Cultural Diversity and Ethnic Minority Psychology call for proposals
Sep 21, 2016
Call for Proposals
Special Issue of Cultural Diversity and Ethnic Minority Psychology
Understanding, unpacking and eliminating health disparities: A prescription for health equity promotion through behavioral and psychological research
This call for manuscript proposals focuses on research that can contribute to a better understanding of health disparities among racial and ethnic minorities in the United States (US) and how to achieve health equity for all people in the US. Manuscripts included in this special issue will provide greater clarity about how health disparities should be defined and how best to study and understand health disparities with the goal of reducing or eliminating health disparities to create health equity. The manuscripts will focus on the challenge of reducing or eliminating health disparities by investigating behavioral and psychological issues/factors related to health disparities and health equity. In addition, methodological manuscripts will examine how our conceptualizations and methods used to examine health disparities have helped or hindered our efforts to reduce or eliminate health disparities.

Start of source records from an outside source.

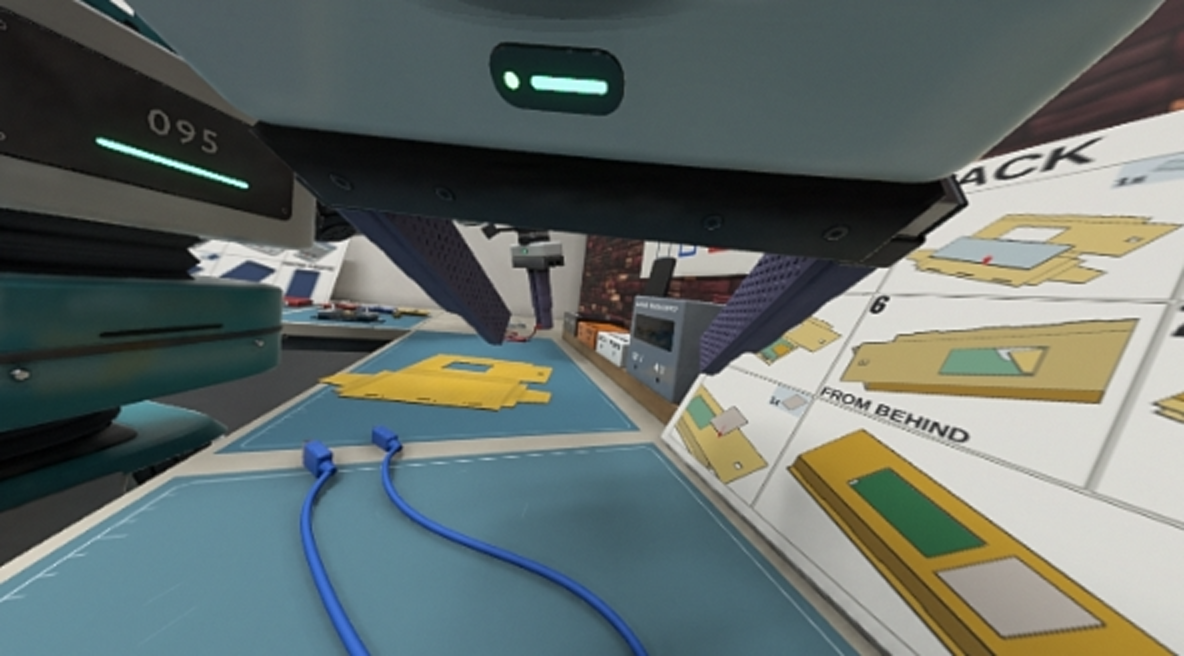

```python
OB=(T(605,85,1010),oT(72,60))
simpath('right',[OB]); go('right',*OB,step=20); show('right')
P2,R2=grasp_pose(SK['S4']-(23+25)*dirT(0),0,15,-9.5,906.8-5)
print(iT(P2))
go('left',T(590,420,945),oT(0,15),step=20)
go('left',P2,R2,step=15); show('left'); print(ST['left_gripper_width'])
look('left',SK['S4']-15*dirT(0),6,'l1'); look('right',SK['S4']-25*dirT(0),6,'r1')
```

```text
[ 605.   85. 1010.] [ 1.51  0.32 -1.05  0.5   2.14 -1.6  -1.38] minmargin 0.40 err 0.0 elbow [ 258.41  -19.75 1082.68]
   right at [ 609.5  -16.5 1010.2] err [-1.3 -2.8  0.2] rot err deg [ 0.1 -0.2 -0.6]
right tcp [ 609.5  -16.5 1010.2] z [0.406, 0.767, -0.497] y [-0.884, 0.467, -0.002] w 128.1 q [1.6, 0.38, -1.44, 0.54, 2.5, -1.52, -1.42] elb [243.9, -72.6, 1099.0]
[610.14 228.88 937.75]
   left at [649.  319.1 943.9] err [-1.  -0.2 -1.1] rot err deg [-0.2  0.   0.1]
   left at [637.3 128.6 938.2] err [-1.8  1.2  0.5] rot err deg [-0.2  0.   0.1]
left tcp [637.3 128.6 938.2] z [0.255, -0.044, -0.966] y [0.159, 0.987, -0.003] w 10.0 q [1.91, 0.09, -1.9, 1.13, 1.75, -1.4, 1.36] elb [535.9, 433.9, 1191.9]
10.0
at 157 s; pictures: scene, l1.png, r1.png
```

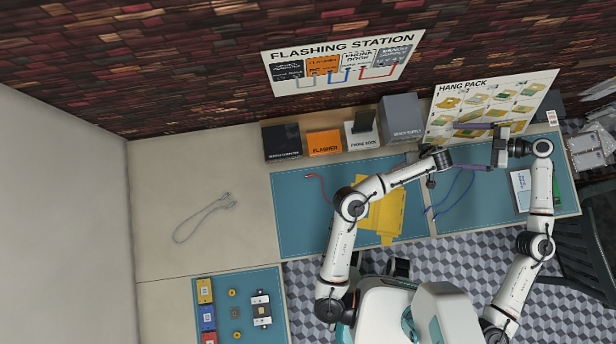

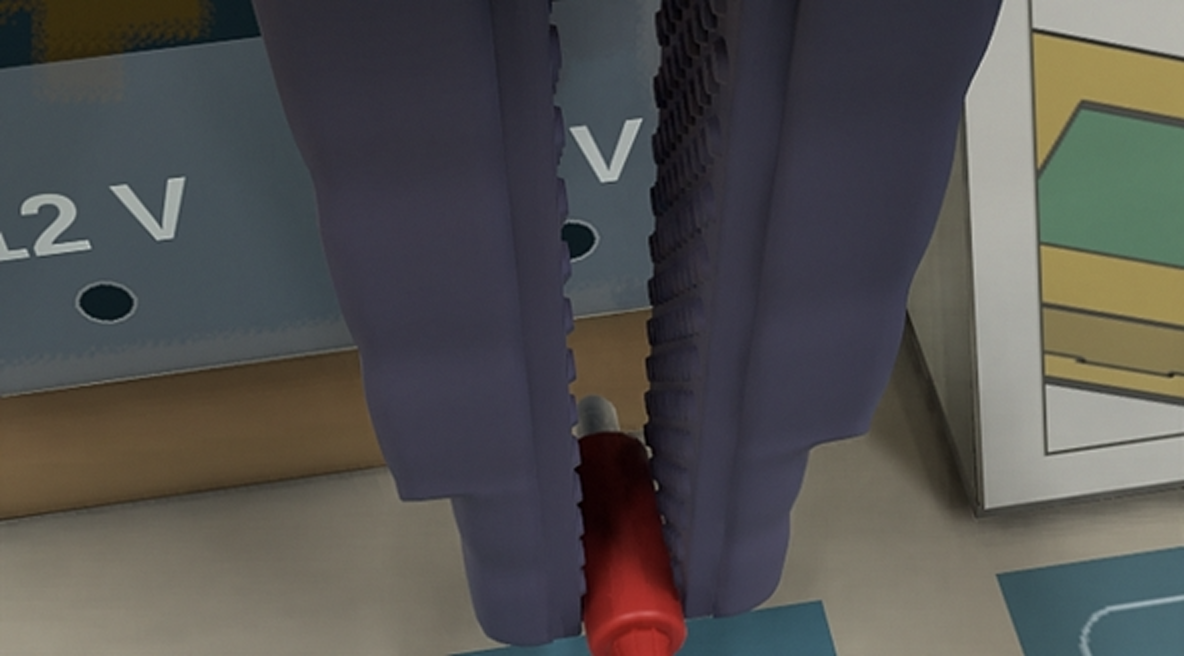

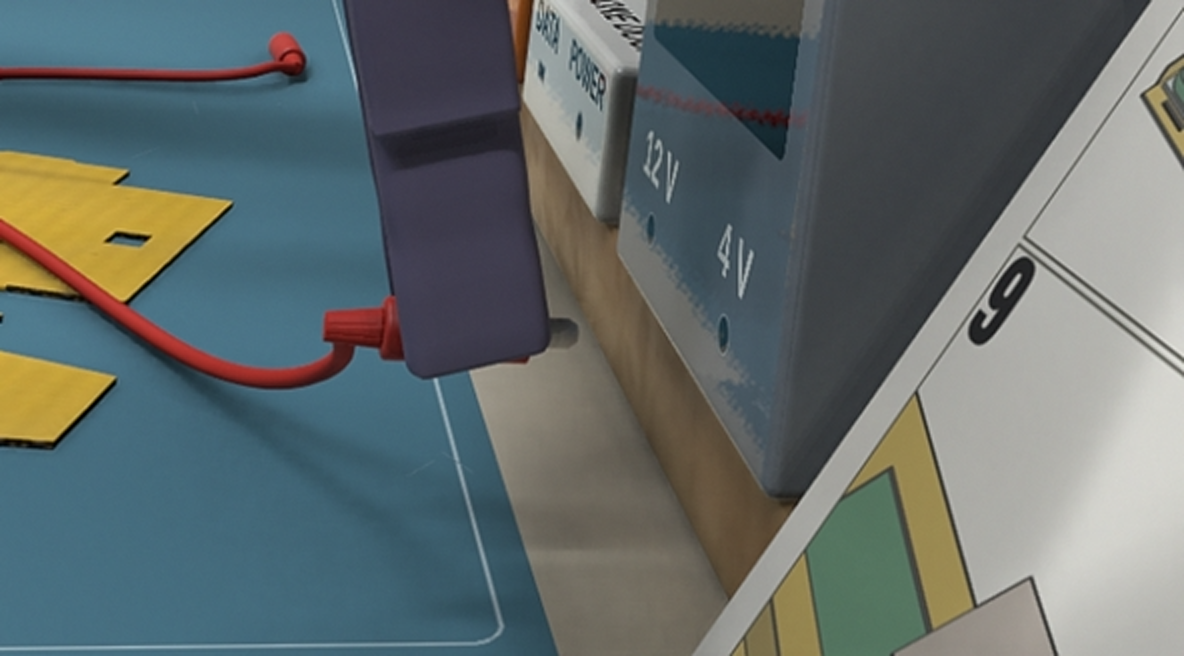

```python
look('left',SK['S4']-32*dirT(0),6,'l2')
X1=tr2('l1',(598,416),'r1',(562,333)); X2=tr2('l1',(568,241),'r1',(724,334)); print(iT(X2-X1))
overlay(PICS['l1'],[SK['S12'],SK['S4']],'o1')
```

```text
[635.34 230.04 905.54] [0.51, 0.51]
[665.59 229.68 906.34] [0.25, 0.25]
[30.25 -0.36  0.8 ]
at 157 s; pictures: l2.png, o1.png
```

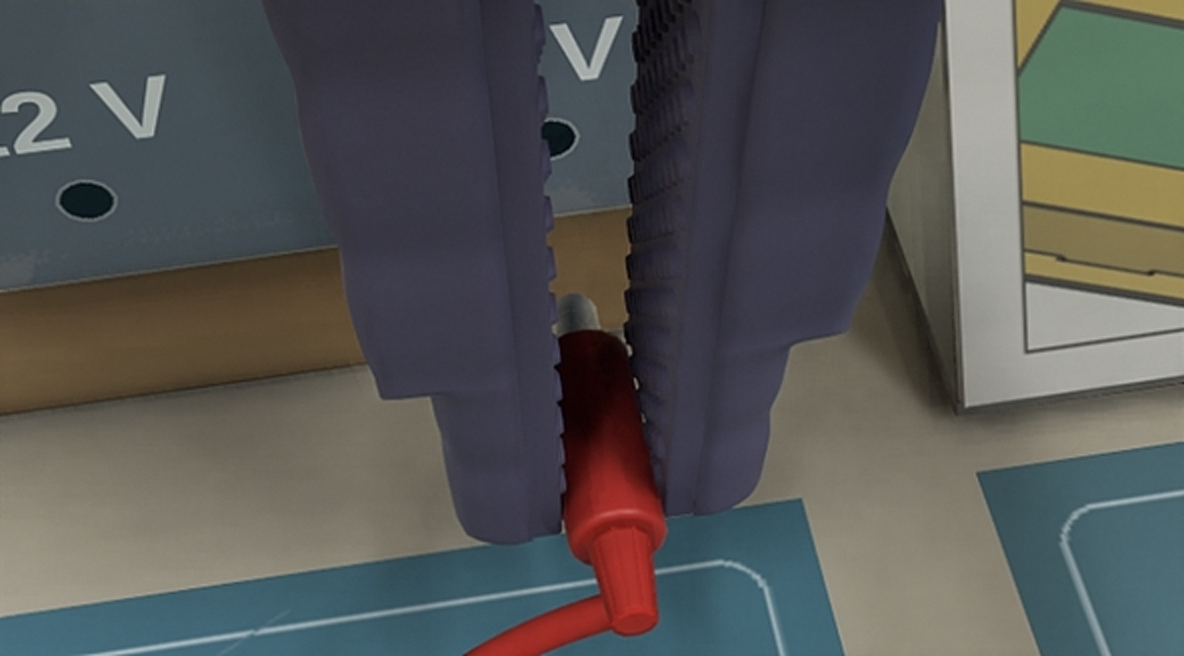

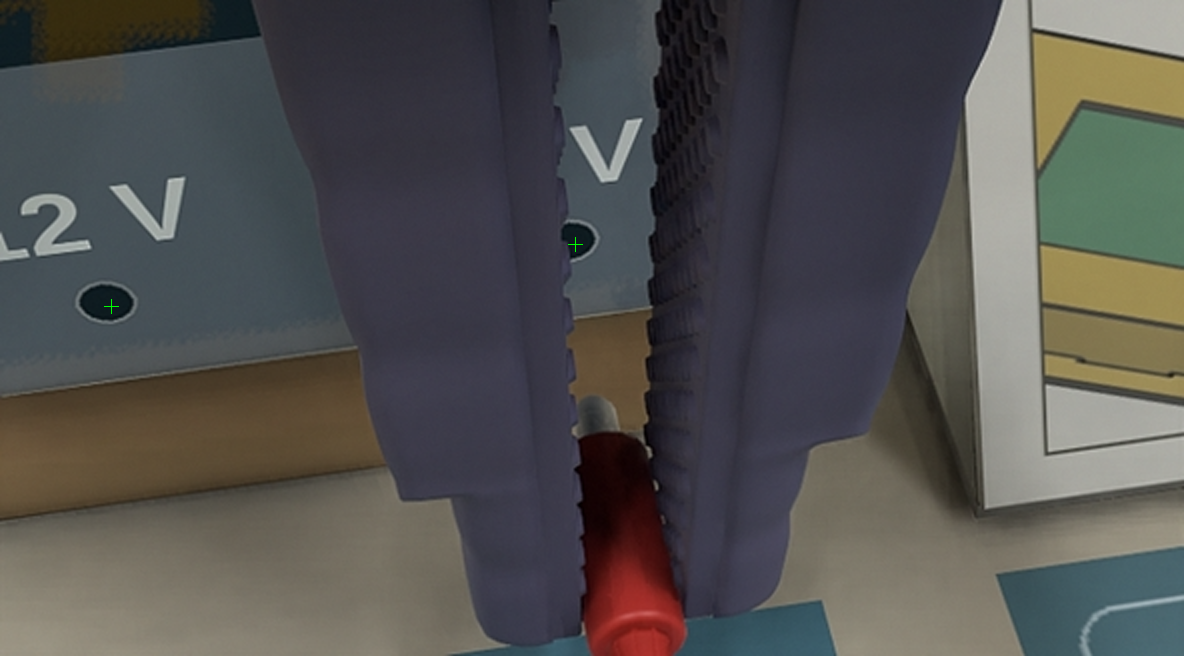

Healthy People 2020 has identified eliminating health disparities as a major goal for improving the nation’s health. Funding has increased for research that addresses health disparities. The body of research on health disparities is rapidly growing. As the scope of this research grows, how best to conceptually frame and study health disparities is also evolving and needs be examined. Much of the research seems very similar to race comparative research that has been widely criticized as a conceptual and empirical approach that is not valid or reliable for understanding the behavior of racial and ethnic minority people. Race comparative research allows for the examination of differences between groups but this approach does not address the underlying processes that contribute to racial and ethnic differences in health. The same behaviors may not equate to the same risks or risk reduction for different groups. For example, HIV/AIDS research has documented that African American youth use condoms more than their European American counterparts but these young people still have one of the highest rates of infection. Nor does a race comparative approach fully identify structural factors within racial and ethnic minority communities that contribute to or deter heath disparities. Greater understanding of these processes and structural factors is needed to identify and implement efficacious and effective interventions to deter health disparities and increase health equity.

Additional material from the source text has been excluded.